AI-Driven Generative Project
Runway AI
Design Brief
For this project I was asked to experiment how AI-driven generative work can support my design practice, specifically focusing on my senior capstone, and document the process. It was an exercise to discover how AI-based tools can support my efforts - in research, ideation, prototyping, testing, communication, and other tasks in my project.
My aim is to create marketing collateral images that highlight the conversation ceramic pieces I created for my capstone project.
Software:
The Tool: Runway AI
I explored Runway’s Gen-4 model, a text-to-image generator that uses AI to create visuals based on prompts and reference images. One of its standout features is References, which allows you to generate consistent characters or settings across multiple images using a single reference image.
This tool is designed to preserve key traits—like facial features, clothing, or environments—while letting you change lighting, style, or background through your prompt. It’s particularly useful for building cohesive visual narratives or branding materials where consistency matters.
Runway recommends using high-quality, well-lit references and detailed prompts for best results. While References currently focus on character and location preservation, the platform notes that more reference types and features are in development. Because it’s still a relatively new tool, Runway encourages experimentation. Runway AI also provides a guide on Creating with Gen-4 Image References.
The Process: Iterating with Runway’s Gen-4 Model
As I worked on creating marketing visuals for my capstone project, I experimented with Runway's Gen-4 model using the References feature. The goal was to generate consistent, styled images of ceramic pieces I designed—playful teacups with conversation starter prompts—across different settings and aesthetics. Below is a breakdown of my process, including the prompts I used and what I learned from each iteration.
1st Attempt
Prompt:
A @dinnerscene featuring @conversationceramics in an intimate @tablesetting
Reference images 1) dinnerscene 2)conversationceramics 3)tablesetting
Result:
The model combined several reference images into one composite scene, but the result lacked clarity and polish. I realized the prompt was too vague and didn’t provide enough visual or emotional detail.
1st Result
2nd Attempt
Prompt:
Two ceramic @cups with playful conversation quotes, held by friends laughing together in a sunny backyard brunch scene.
Reference image 1) cups
Result:
This version captured the mood well—friends laughing in a sunny brunch setting—but the cups were strangely oversized, and the food consisted only of fruit, which felt off-brand.
2nd Result
3rd Attempt
Prompt:
Two ceramic tea @cups with playful conversation quotes, held by friends laughing together in a sunny backyard brunch scene. The photo has a film photography feel, with warm lighting. The brunch scene is aesthetic and minimal.
Reference image 1) cups
Result:
Adding stylistic details helped refine the output. The lighting and composition improved, but the scale of the cups was still too large.
3rd Result
4th Attempt
Prompt:
The @teabowls are displayed on a pedestal at a gallery exhibition alongside other ceramic pieces featuring conversation prompts written on them as seen in the reference photo.
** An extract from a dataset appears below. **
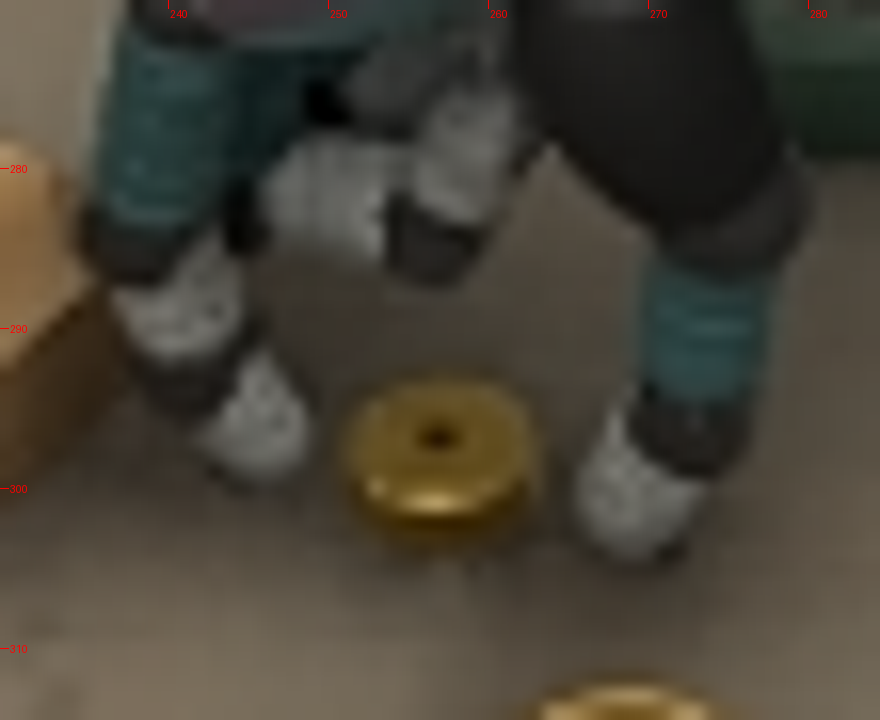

Reference images 1) teabowls 2) reference photo
Result:
I pivoted to a more curated, exhibition-style image. The gallery setup looked clean, but again, the teabowls were disproportionately large.
4th Result
5th & 6th Attempts
Prompt:
The @cups are tea bowl size and appear next to the @flowers in a beautiful tablescape.
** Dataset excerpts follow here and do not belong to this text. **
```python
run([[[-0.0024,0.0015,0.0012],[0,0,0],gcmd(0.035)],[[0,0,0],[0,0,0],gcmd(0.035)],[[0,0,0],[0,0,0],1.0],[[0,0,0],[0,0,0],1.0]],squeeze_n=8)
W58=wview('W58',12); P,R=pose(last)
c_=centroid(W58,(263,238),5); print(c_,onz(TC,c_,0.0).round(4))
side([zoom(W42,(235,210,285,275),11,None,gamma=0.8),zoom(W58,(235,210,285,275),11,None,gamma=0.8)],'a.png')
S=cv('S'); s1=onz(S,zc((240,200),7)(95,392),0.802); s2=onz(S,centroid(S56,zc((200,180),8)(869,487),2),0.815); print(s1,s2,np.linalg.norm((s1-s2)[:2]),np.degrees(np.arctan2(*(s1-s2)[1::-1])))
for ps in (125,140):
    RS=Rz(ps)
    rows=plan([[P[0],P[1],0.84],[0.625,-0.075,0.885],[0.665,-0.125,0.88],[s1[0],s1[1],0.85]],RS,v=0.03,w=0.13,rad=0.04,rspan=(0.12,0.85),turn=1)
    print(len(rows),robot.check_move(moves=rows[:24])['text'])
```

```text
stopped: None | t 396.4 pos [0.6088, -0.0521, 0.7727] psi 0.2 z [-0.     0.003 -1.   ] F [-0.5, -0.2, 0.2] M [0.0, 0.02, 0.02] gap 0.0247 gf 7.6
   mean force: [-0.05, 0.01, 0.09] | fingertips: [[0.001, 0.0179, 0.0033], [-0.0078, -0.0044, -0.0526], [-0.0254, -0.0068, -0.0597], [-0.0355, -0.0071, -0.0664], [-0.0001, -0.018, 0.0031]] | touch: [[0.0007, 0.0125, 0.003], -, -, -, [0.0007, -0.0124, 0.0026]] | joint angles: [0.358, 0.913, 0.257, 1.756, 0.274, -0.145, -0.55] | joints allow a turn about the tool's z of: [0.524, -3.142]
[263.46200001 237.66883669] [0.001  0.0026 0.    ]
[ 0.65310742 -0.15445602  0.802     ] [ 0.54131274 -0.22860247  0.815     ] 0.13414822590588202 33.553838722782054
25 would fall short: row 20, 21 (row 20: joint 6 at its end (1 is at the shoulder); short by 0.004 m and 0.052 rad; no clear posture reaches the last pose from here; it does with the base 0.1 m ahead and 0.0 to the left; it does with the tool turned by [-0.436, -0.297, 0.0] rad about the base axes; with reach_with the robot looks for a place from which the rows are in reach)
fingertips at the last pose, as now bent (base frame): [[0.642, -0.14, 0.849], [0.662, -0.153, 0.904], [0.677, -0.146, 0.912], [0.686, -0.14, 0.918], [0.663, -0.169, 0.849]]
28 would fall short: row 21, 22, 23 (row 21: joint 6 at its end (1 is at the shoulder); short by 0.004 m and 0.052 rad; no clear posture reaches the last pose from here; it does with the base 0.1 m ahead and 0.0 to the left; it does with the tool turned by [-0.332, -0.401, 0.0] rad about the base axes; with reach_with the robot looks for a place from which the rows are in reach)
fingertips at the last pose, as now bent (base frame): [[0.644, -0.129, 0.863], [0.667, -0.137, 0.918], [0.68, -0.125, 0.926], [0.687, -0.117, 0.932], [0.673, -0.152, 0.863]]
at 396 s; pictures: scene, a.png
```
Reference images 1) cups 2) flowers
Results:
The first image was close to what I envisioned, though the second cup generated looked off. When I tried prompting the model to remove it, it instead added a teapot spout, diverging from the reference entirely.
5th Result
7th Attempt
Prompt:
A close-up product shot of a ceramic @product with a conversation starter prompt.
Reference image 1) cups
7th Result - First Iteration
6th Result
Result:
This was the most successful result. The image closely resembled my original product, with no bizarre additions or distortions. The visual clarity and focus made it ideal for a marketing asset.
7th Result - Second Iteration
Reflection
One of the most challenging parts of working with Runway’s Gen-4 model was learning how to write effective prompts. I initially underestimated how much the wording, order, and specificity of a prompt could impact the output. Many of the flaws I saw—like oversized cups, irrelevant objects, or missing design details—weren’t just technical failures. They were often tied to the way I was communicating with the model.
As someone new to prompt engineering, I found it difficult to balance being descriptive without overwhelming the model. Sometimes I was too vague; other times, too specific in ways that caused the AI to focus on the wrong things. Each attempt taught me how sensitive the tool is to phrasing—and how much trial and error is required to get results that feel intentional.
While Runway’s References feature showed promise in maintaining aesthetic and character consistency, it often struggled with accuracy—especially in product-focused scenarios where scale and detail really matter. In the end, the tool worked better as a conceptual aid than as a source for final assets.
This process helped me realize that using AI creatively isn’t just about having access to advanced tools, it’s about developing a new kind of literacy. Prompt writing is its own craft.